The self-inflicted wounds of Vatican diplomacy
By Phil Lawler ( bio - articles - email ) | Dec 16, 2003
When he made these comments, Cardinal Martino was supposed to be introducing the Pope's message for the World Day of Peace. Instead, reporters got him talking about Saddam Hussein.
What he said was objectively loopy. It's one thing to oppose the death penalty; it's quite another to say that you're treating someone "like a beast" when you give him a physical examination. If the individual in question is a notorious war criminal, this excess of compassion is even more striking. And by any normal standard, Saddam Hussein is living under more humane conditions now, in US custody, than when he was when he spent his time in a burrow-- on his own volition!
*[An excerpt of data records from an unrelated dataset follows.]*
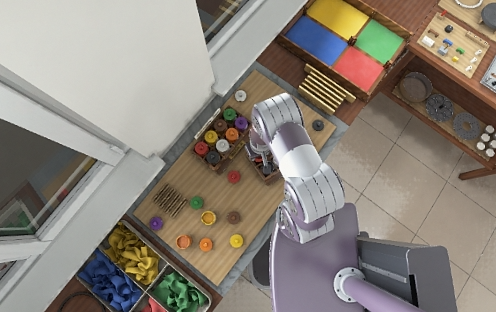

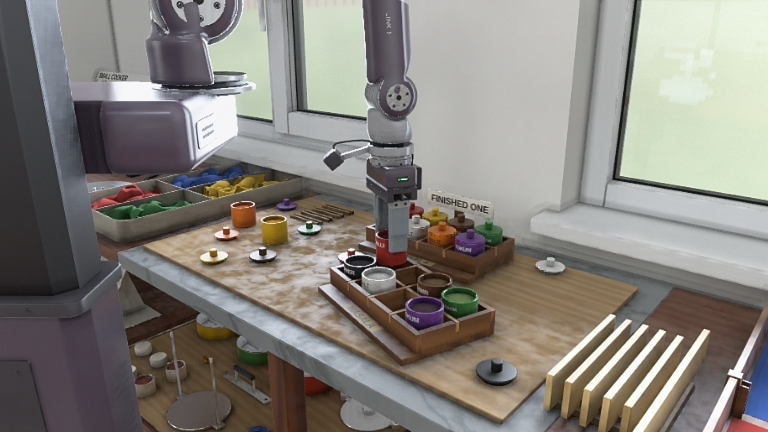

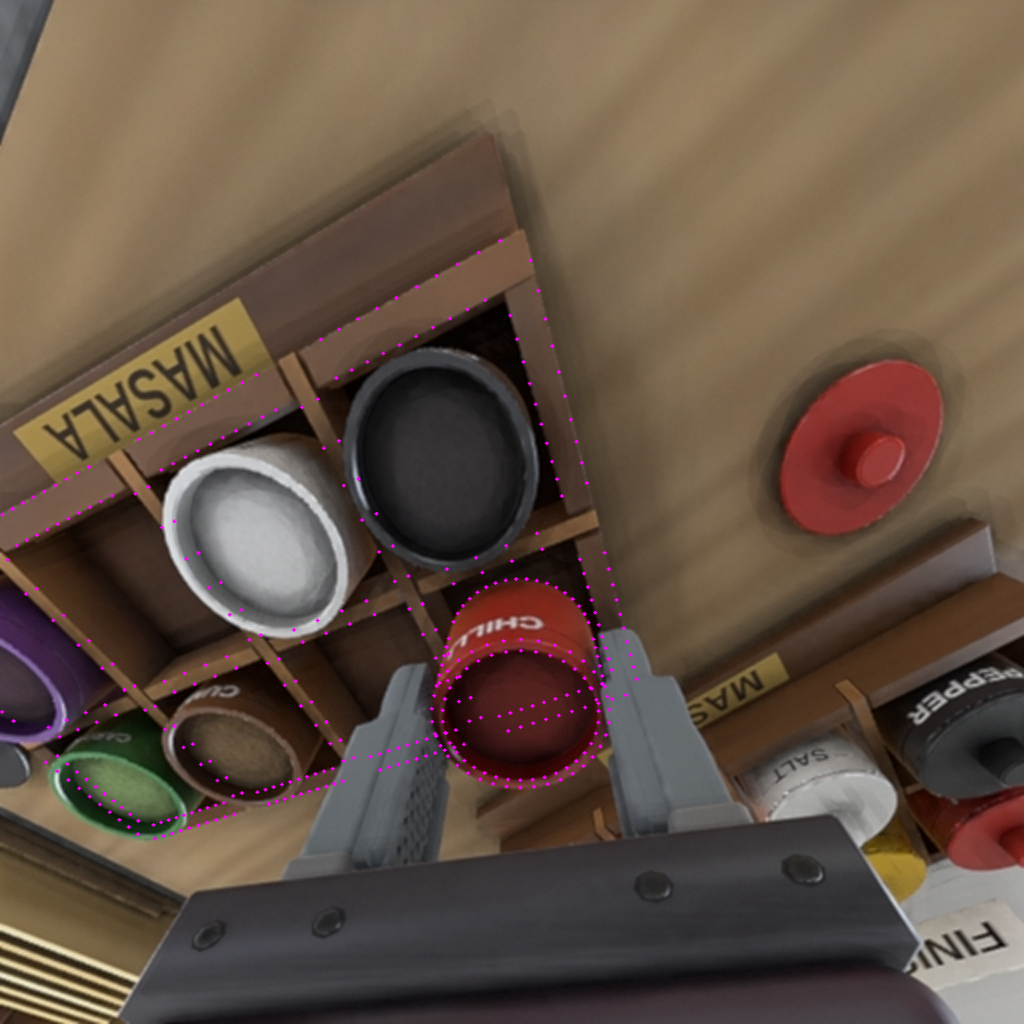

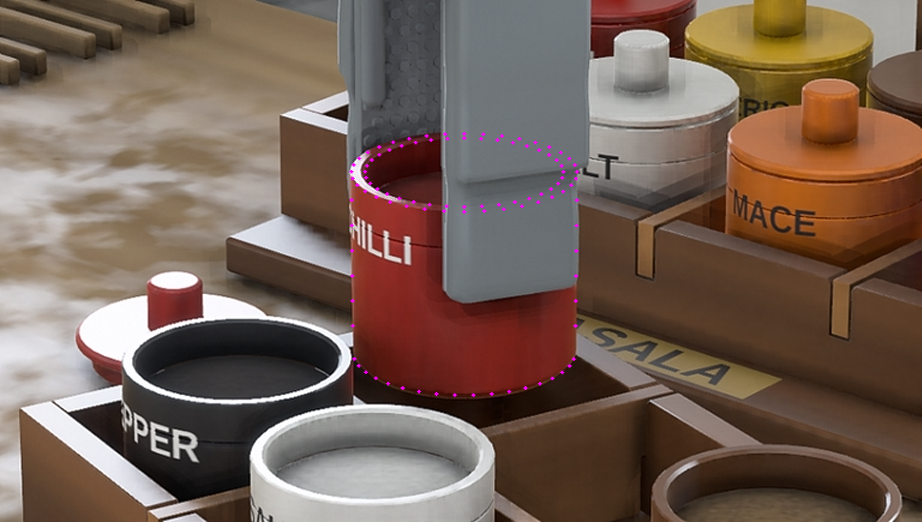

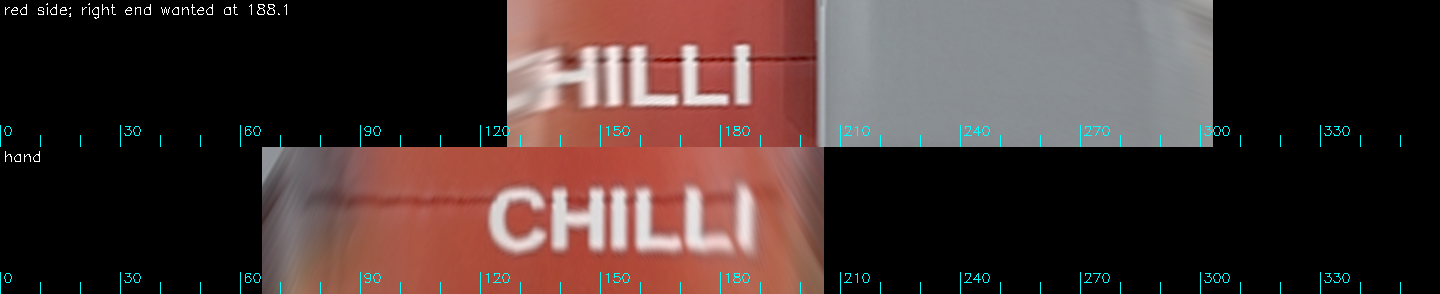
The net effect? In all likelihood, he convinced most observers that Vatican officials are hopelessly out of touch with reality. Based on that perception, people probably won't pay attention to the Pope's message. And of course the message itself was lost in the welter of coverage for Cardinal Martino's outburst, so thousands of people won't even hear about the Pope's message.
(And maybe that's just as well. Frankly, I am at a loss to explain the Pope's enthusiasm for expanding the authority of the UN. But that's another story. )
Cardinal Martino has been the Vatican's most outspoken critic of US policy in this conflict with Iraq. But at this point, his intemperate criticism of the US hurts the Vatican much more than it hurts the White House.